Glasgow. Deutsche Turnerinnen verpassen Teamfinale der EM in Glasgow. Nur Weltmeisterin Pauline Schäfer überzeugt

    Die innere Zerrissenheit war ihr vom Gesicht abzulesen. Pauline Schäfer traute sich kaum, Freude zu zeigen, obwohl es Anlass dazu gegeben hätte am Auftakttag der European Championships in der SSE Hydro Arena in Glasgow. Mit dem Bestwert von 13,500 Punkten hatte die Schwebebalken-Weltmeisterin von 2017 gemeinsam mit der Belgierin Nina Derwael die Qualifikation für das Einzelfinale der besten acht an ihrem Paradegerät gemeistert und darf nun am Sonntag (16 Uhr MESZ) um eine Medaille turnen. Aber da war etwas, das der 21 Jahre alten Sportsoldatin aus Chemnitz die Laune verhagelte. „Der Frust ist groß, dass wir das Teamfinale verpasst haben. Das war unser größtes gemeinsames Ziel“, sagte sie.

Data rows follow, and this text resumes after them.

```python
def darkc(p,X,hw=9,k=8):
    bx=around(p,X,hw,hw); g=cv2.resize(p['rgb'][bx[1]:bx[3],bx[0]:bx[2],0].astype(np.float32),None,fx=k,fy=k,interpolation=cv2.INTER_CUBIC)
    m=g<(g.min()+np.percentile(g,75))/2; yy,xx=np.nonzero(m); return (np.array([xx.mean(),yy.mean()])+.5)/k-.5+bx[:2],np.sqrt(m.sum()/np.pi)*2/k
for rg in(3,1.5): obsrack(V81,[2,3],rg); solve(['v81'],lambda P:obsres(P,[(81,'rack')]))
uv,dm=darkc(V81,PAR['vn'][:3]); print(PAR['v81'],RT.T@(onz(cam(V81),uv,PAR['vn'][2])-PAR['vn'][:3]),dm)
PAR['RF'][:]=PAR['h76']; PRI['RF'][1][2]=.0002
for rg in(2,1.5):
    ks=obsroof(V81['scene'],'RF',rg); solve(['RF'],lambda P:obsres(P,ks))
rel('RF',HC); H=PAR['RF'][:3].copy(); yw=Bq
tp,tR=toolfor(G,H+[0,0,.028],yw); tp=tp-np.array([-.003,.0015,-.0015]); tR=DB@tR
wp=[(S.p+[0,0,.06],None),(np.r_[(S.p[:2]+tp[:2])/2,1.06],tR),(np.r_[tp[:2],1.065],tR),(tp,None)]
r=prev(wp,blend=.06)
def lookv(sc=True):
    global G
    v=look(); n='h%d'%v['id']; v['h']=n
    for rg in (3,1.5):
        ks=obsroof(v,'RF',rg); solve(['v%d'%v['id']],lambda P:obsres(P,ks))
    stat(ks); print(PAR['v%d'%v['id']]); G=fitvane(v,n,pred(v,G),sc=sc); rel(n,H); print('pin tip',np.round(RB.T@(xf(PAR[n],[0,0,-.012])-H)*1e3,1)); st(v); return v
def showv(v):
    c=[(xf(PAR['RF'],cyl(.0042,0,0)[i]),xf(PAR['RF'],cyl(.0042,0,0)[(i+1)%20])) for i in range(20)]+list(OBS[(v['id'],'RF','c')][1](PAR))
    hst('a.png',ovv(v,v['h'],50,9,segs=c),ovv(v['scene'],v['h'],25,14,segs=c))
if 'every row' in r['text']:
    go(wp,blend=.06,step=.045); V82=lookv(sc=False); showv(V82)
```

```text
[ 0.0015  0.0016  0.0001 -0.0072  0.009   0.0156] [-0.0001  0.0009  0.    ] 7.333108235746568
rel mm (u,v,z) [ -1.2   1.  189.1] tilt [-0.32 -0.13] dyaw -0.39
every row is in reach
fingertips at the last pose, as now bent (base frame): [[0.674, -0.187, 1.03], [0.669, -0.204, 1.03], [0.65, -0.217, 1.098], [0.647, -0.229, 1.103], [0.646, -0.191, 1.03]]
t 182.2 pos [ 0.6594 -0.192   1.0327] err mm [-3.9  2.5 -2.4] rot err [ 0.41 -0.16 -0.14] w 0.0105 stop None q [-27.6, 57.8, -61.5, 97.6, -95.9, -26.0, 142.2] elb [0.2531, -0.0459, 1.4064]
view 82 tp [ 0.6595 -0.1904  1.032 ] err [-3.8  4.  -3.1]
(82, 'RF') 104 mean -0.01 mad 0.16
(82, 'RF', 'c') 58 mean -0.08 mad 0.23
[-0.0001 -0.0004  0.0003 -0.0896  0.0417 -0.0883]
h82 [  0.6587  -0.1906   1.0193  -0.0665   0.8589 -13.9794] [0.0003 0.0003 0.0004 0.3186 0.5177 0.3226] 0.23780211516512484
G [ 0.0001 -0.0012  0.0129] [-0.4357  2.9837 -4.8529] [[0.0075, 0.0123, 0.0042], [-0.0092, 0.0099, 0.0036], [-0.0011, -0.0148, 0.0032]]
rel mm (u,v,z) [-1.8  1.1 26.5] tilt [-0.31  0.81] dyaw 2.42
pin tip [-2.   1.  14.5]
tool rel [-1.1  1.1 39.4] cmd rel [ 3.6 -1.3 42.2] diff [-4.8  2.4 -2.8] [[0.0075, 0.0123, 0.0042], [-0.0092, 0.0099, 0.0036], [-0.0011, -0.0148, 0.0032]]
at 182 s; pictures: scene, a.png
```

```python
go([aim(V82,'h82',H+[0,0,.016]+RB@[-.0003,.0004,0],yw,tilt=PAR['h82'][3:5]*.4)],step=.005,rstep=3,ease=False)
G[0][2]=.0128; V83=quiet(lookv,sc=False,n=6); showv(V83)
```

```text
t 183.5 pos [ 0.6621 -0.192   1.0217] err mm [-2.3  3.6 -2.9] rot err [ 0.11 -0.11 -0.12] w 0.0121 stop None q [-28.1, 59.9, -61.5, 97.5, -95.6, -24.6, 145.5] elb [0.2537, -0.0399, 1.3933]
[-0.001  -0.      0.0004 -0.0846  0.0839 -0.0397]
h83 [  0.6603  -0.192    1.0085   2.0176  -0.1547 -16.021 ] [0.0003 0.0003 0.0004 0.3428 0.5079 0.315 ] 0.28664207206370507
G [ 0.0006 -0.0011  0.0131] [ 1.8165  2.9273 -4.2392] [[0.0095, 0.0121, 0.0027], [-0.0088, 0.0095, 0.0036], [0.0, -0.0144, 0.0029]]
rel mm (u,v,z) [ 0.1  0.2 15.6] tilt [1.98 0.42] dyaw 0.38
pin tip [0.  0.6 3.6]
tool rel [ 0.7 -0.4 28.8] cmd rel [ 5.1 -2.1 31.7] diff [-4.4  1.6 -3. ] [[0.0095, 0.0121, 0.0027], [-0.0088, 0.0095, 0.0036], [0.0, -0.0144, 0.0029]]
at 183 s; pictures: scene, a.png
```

    Sechs Stürze am Stufenbarren hatten dazu geführt, dass die von Schäfer angeführte Auswahl, zu der die Stuttgarterin Kim Bui (29), Sarah Voss (18/Köln), Leah Grießer (19/Karlsruhe) und Emma Höfele (16/Karlsruhe) zählten, letztlich mit dem zehnten Rang hadern musste. Bundestrainerin Ulla Koch wollte auf der Suche nach Erklärungen weder die gesundheitsbedingten Aus­fälle der Leistungsträgerinnen Sophie Scheder (21/Chemnitz), Elisabeth Seitz (24) und Tabea Alt (18/beide Stuttgart) noch das Wertungssystem anführen, das nur drei Starter pro Gerät erlaubt, die kein Streichergebnis produzieren dürfen. Der Hauptgrund für das Verpassen des Hauptziels sei die Unerfahrenheit der Youngster gewesen. „Die Jüngsten hatten große Angst vor Fehlern, und dann passieren die eben“, sagte sie.

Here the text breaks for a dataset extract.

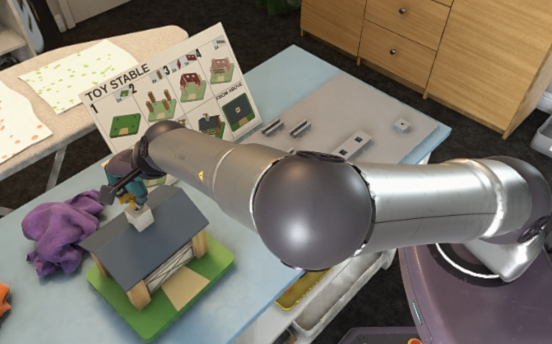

    Ein Grund für die Aufregung ihrer Athletinnen könne die gesteigerte Aufmerksamkeit der Öffentlichkeit sein, die durch das Konzept, die Europameisterschaften in sechs Sportarten in der schottischen Metropole gemeinsam abzuhalten, entstanden ist. „Bei Olympia oder WM sind sie das gewohnt, aber bei einer EM ist so viel Medieninteresse ungewöhnlich. Wahrscheinlich haben wir es versäumt, die Mädels darauf besser vorzubereiten“, sagte Ulla Koch.

    Für die Einzelfinals am Sonntag, für die sich neben Schäfer auch Bui als Vierte am Stufenbarren und Voss als Achte am Sprung qualifizierten, werde man entsprechende Vorkehrungen treffen. „Die Mädels wissen ja jetzt, was auf sie zukommt“, sagte die Bundestrainerin. Dennoch ist der Druck vor allem auf Pauline Schäfer immens. „Wenn sie hier nicht eine Medaille als Ziel hätte, bräuchte sie gar nicht anzutreten“, sagte Ulla Koch. „Ich weiß, dass von einer Weltmeisterin erwartet wird, bei einer EM mindestens eine Medaille zu holen. Aber ich sehe das nicht so, die Konkurrenz ist hier auch stark, deshalb kommt es auf die Tagesform an. Wenn alles passt, sollte ich im vorderen Drittel landen“, sagte die erste deutsche Turnweltmeisterin seit 30 Jahren (1987 Dörte Thümmler für die DDR am Stufenbarren), die nach ihrem Triumph von Mont­real acht Monate pausiert und erst im Juni in den Wettkampfmodus zurückgeschaltet hatte.

    Schäfer, Bui und Voss starten am Sonntag im Einzelfinale

    „Die Pause hat mir sehr gut getan, ich konnte in Ruhe an neuen Elementen arbeiten“, sagte die gebürtige Saarländerin, die weiterhin an hartnäckigen Rückenproblemen leidet. „Es gibt kein gesundheitliches Risiko, dass es schlechter wird, wenn ich turne. Aber es ist nach wie vor ein Problem.“ Den erzwungenermaßen wettkampffreien Sonnabend, an dem das Teamfinale ansteht, will sie nutzen, um an Technik und Sauberkeit ihrer Schwebebalkenübung zu feilen – und sich physiotherapeutisch auf Topniveau bringen zu lassen. Mut für den Angriff auf das erste EM-Gold macht ihr der Austragungsort. Vor drei Jahren gewann sie in Glasgow mit Bronze ihre erste WM-Medaille. „Natürlich ist das ein gutes Gefühl, dass ich hier schon Erfolg hatte“, sagte sie – und rang sich doch ein Lächeln ab.